İyi komedi nedir sorusuna verilebilecek en iyi cevaplardan biri de Stranger Than Fiction’dır. İlk senaryosunu yazan Zack Helm inanılmaz bir yaratıcılık sergilerken, kamera arkasındaki yetenekli isim Marc Foster da kendisini aşarak bir başyapıtın doğuşunu sağlamış. Kafasının içinde kendi hayatını anlatan bir ses duyan Harold Crick, çok geçmeden bir roman kahramanı olduğunu ve yazarın da kendisini ödürmeyi planladığını öğreniyor. Harold’ın bir edebiyat profesöründen yardım almaya başlamasıyla komediyle trajedi arasında gidip geliyoruz.
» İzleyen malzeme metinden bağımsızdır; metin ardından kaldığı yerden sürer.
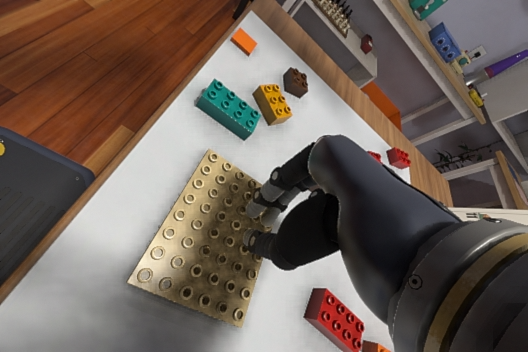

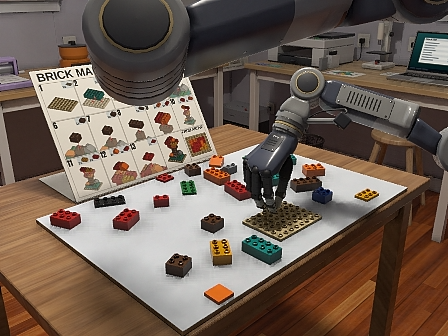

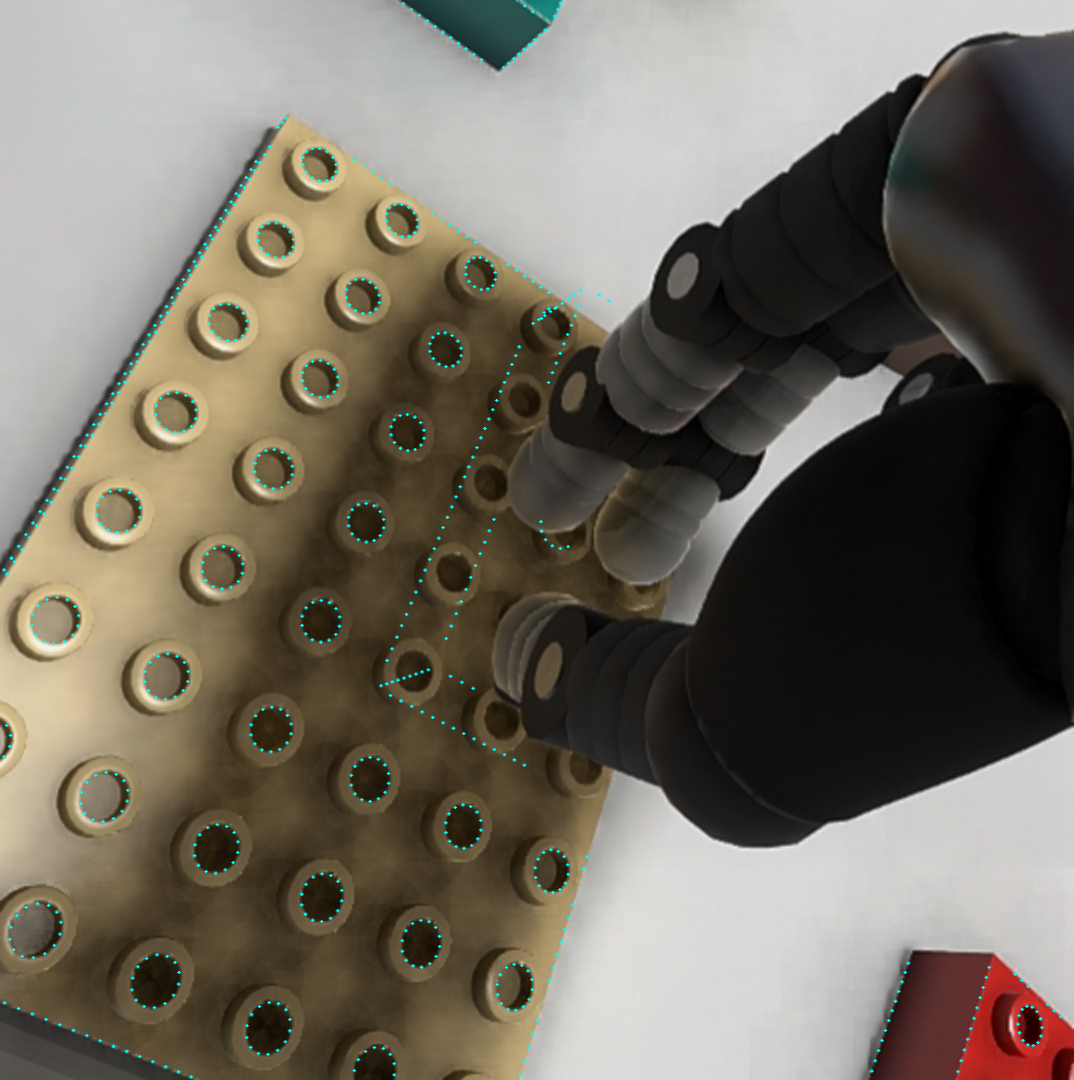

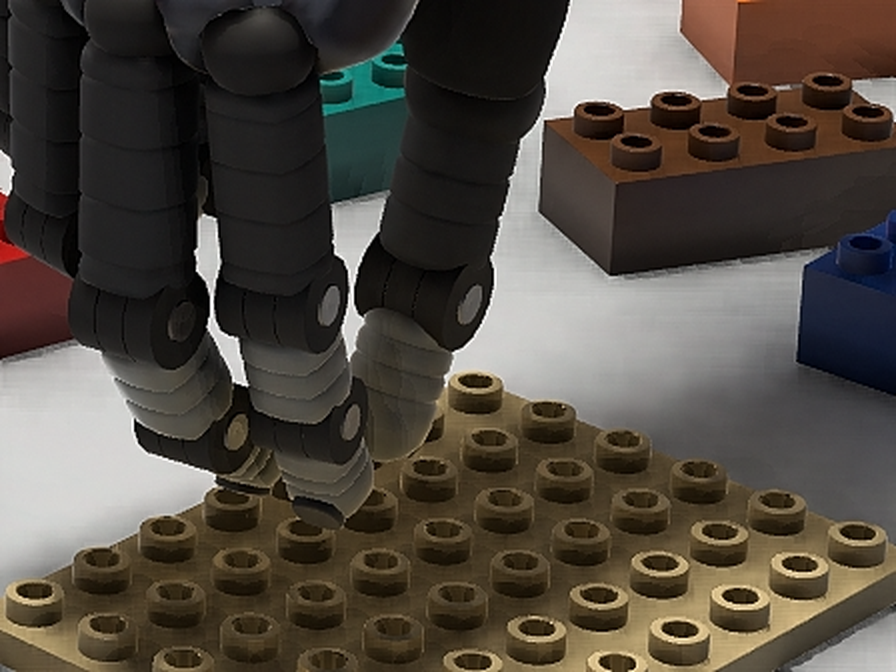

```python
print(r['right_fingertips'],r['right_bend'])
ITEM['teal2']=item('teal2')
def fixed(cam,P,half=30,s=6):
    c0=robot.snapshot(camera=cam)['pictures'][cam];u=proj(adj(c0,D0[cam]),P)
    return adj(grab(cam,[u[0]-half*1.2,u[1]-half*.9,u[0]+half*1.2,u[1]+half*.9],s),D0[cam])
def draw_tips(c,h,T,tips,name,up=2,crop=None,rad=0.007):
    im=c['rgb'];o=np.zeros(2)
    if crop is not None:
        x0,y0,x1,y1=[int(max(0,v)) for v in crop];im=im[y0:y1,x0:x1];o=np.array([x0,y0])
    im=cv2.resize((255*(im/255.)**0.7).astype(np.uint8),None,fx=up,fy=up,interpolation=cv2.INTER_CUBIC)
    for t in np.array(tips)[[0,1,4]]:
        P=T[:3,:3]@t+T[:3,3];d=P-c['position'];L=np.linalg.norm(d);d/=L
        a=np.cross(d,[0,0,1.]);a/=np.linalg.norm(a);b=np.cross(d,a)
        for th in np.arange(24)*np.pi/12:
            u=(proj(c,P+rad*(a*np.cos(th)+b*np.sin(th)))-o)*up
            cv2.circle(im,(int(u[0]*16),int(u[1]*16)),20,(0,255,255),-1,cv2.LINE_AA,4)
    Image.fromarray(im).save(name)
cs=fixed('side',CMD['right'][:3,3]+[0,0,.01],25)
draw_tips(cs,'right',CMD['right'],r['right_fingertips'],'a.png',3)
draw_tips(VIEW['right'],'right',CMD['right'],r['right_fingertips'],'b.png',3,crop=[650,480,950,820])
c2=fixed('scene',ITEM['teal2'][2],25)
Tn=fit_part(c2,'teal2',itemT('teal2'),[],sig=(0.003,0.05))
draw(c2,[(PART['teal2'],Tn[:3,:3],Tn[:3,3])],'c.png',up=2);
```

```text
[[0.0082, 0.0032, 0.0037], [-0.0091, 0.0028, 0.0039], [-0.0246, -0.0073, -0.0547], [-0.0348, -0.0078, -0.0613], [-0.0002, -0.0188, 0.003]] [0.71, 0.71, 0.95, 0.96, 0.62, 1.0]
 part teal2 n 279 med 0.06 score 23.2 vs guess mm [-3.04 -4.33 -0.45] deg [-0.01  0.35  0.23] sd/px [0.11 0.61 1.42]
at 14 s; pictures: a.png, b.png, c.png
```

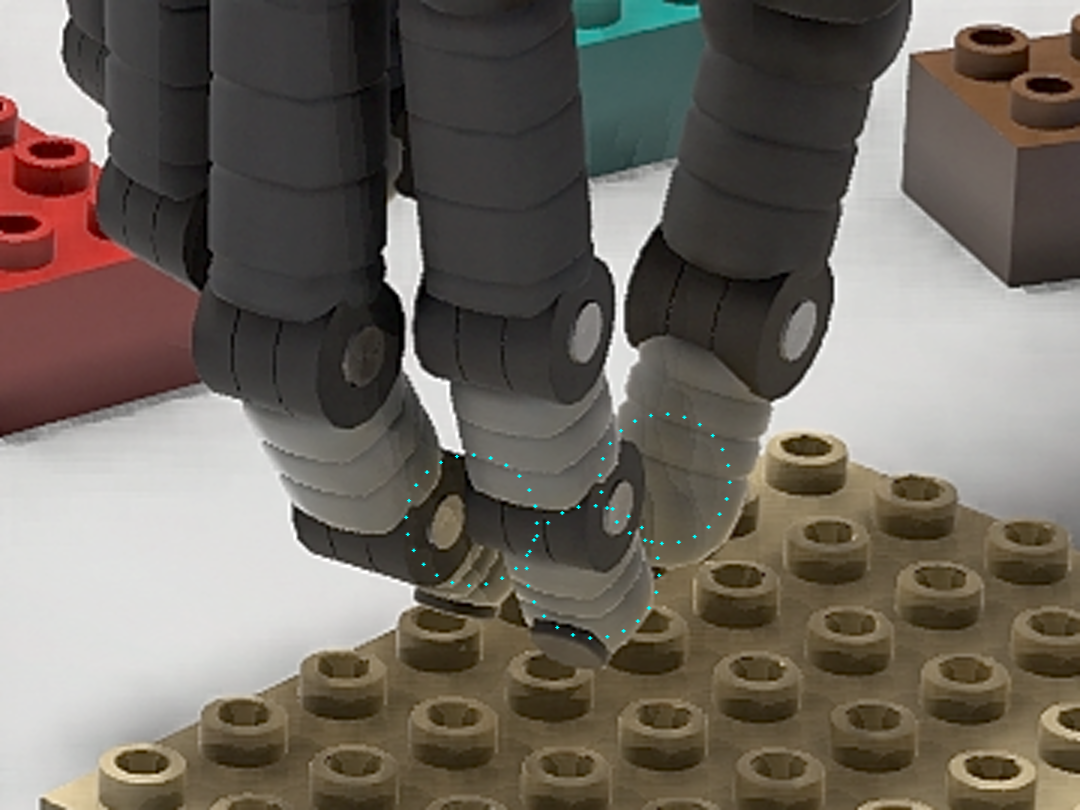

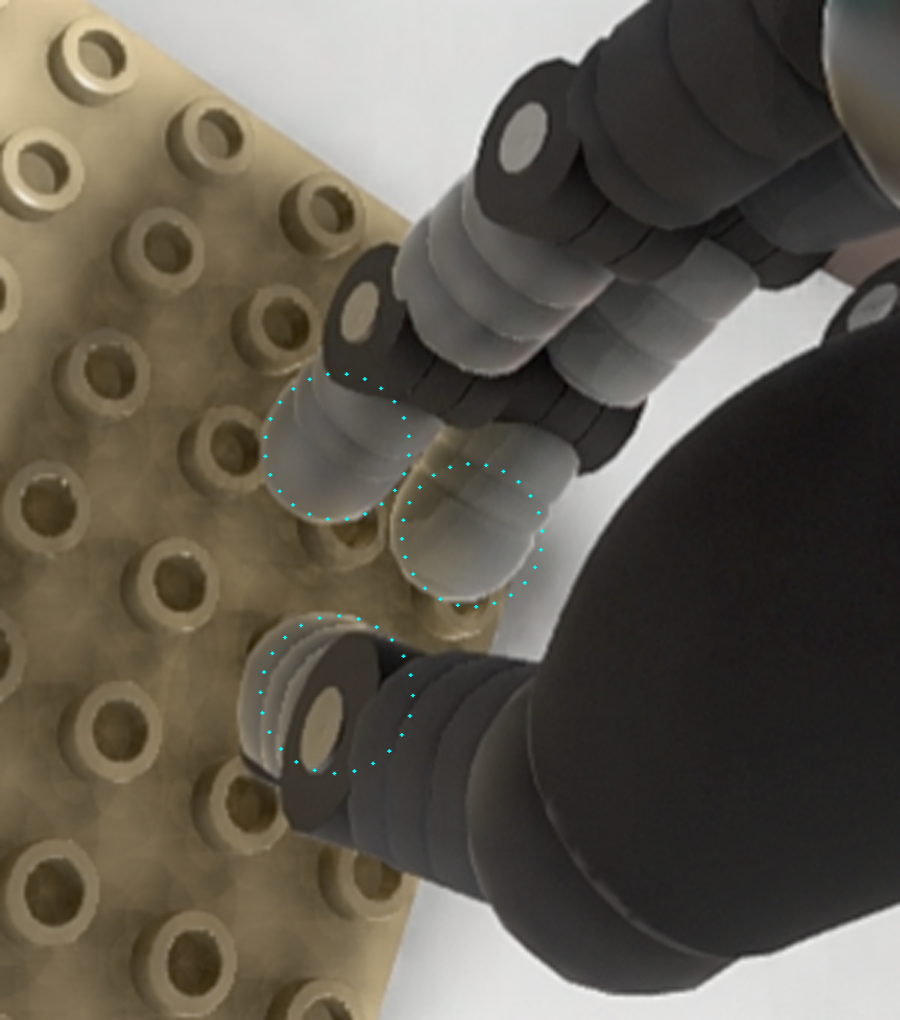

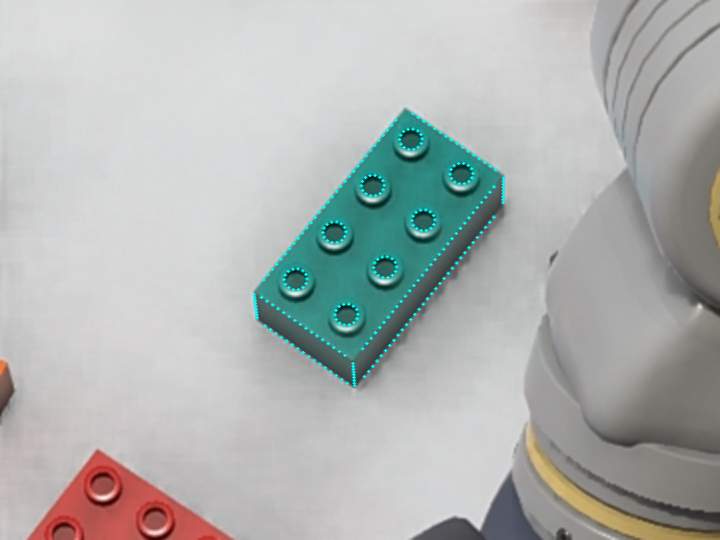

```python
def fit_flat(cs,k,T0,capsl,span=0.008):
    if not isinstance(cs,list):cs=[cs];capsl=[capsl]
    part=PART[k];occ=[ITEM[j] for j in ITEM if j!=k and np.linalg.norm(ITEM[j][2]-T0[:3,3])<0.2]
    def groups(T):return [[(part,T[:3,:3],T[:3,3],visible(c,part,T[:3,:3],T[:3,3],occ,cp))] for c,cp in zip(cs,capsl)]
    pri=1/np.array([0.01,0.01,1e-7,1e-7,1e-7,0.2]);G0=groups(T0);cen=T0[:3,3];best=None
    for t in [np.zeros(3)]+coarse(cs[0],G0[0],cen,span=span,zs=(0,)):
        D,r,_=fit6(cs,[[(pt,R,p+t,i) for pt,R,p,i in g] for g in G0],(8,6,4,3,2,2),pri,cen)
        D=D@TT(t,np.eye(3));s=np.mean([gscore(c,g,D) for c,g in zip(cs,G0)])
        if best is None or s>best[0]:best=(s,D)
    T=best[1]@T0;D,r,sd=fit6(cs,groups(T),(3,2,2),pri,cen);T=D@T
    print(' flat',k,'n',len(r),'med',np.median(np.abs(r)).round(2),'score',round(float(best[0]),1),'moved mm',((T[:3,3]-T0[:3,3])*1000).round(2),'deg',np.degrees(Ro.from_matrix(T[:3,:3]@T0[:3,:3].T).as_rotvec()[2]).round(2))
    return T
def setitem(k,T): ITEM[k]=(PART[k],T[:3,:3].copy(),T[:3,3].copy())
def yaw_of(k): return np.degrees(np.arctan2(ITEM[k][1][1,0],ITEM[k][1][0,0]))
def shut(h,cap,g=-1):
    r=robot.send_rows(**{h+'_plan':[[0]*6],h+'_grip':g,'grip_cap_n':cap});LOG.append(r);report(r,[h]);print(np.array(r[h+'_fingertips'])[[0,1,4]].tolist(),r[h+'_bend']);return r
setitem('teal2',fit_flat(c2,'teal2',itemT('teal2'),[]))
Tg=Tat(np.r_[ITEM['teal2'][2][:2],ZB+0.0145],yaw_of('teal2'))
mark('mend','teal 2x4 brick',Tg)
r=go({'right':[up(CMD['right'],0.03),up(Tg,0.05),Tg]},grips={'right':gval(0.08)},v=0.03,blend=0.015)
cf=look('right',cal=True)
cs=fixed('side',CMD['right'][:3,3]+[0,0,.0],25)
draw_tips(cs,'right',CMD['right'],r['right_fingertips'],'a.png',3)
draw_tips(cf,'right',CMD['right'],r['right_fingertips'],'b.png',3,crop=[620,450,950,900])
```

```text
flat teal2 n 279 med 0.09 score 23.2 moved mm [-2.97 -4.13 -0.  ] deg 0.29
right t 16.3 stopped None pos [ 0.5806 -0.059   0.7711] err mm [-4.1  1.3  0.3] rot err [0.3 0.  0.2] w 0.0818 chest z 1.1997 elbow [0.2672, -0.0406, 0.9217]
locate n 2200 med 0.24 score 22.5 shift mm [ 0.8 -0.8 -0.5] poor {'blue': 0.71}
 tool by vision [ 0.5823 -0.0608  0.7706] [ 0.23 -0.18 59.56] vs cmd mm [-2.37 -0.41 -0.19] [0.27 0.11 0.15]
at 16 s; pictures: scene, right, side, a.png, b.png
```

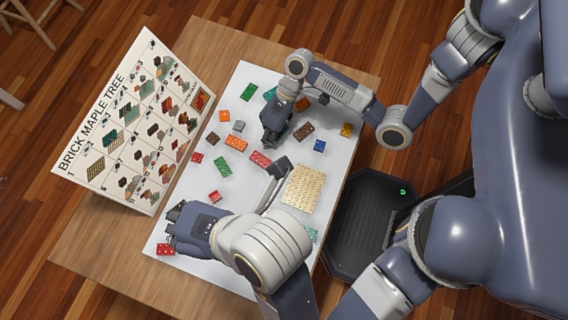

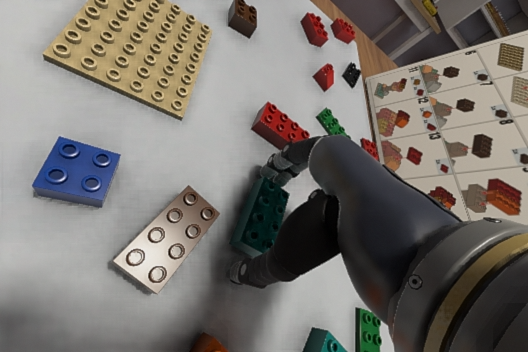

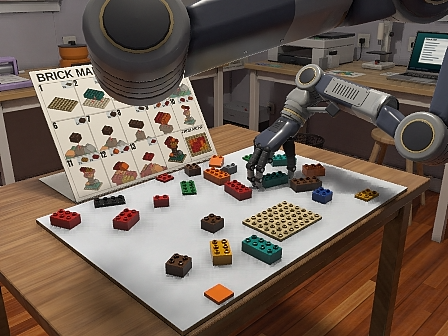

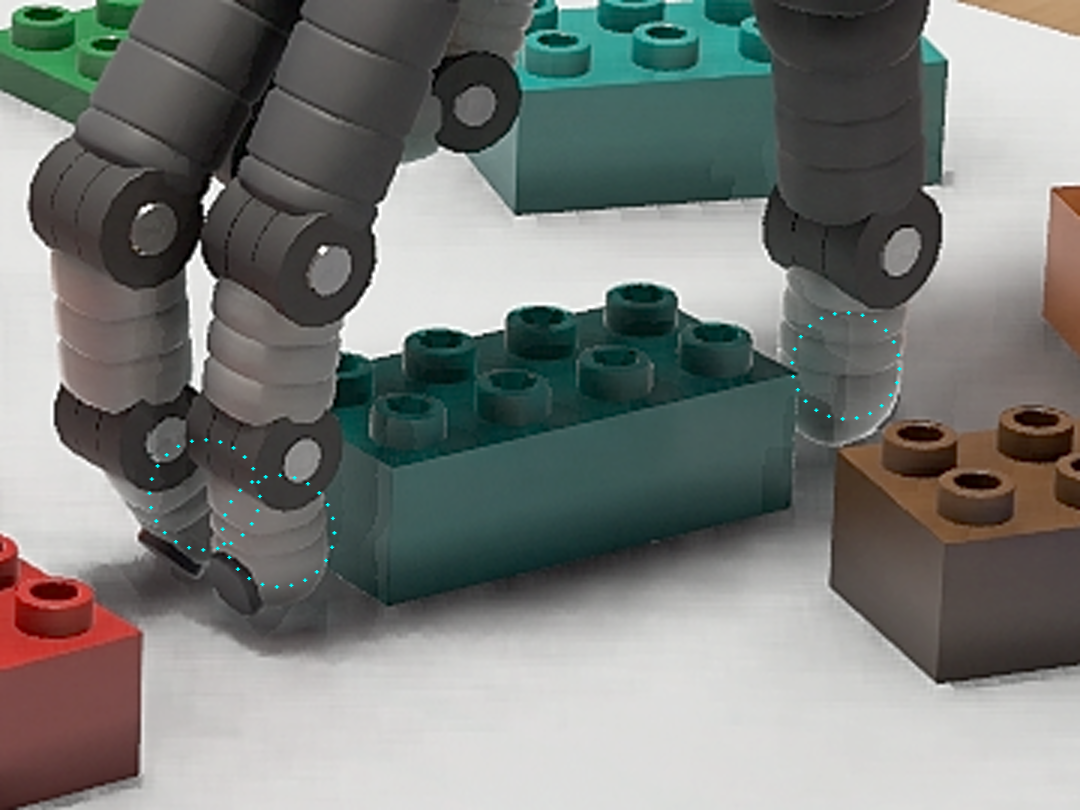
Stranger Than Fiction, her hikayenin mutlaka iki yüzü olmak zorunda diyor: Komedi ve trajedi…  Biz ise bir komedideyiz. Harold bunu araştırırken, aklımıza gelen ise iyi komedilerin yolunun dramatik açıdan da güçlü hikayelerden geçtiği oluyor. Yazar bunalımını işlerken, yazarların eserleri ve yarattıkları karakterlerle ilişkileri üzerine de içi dolu cümleler kuran film, kaliteli esprileriyle komediyi boşlamıyor. Benzer bir çıkış noktasına sahip Ruby Sparks’a da esin kaynağı olan Stranger Than Fiction, son yirmi yılın en özgün komedisi.

Little Miss Sunshine (2006)

79. Akademi Ödülleri’nde En İyi Film dahil 4 dalda adaylık elde edip, En İyi Yardımcı Erkek Oyuncu (Alan Arkin) ve En İyi Özgün Senaryo Oscar’ını kazanma başarısını gösteren bu bağımsız sinema şaheseri son 10 yılın en iyi komedisiydi. Adını; ailenin küçük kızı Olive’in katılmaya hak kazandığı güzellik yarışmasından alan filmde, her biri çeşitli sorunlarla boğuşan aile bireylerinin, Olive’i yarışmaya götürmek için sevimli sarı minibüsleriyle yaptıkları yolculuk esnasında yaşadıkları işleniyor. Arıza karakterlerini film boyunca çarpıştıran Little Miss Sunshine, sevimli, naif bir aile komedisi olmakla birlikte dramatik yapısı da oldukça sağlam bir iş.  Hatta aynı hikayeyle temiz bir drama da çekilebilirmiş. Karakterlerin birbirleriyle atışmaları ve yolculuk sırasında yaşadıkları birtakım sorunlarla komediye ulaşan yönetmenlerimiz Jonathan Dayton ve Valerie Faris; filmin komedi yükünü kokainman dede, ailesine küsüp konuşmamayı seçen Dwayne, Olive ve bir karakter gibi kullandıkları sarı minibüsün sırtına veriyor. Sıradan bir Amerikan ailesinin neşe dolu hikayesini aile olmanın, birlik olmanın altını çizerek anlatmayı deneyen Little Miss Sunshine’ın özetle “başkası olma kendin ol” mesajı verdiğini söyleyebiliriz.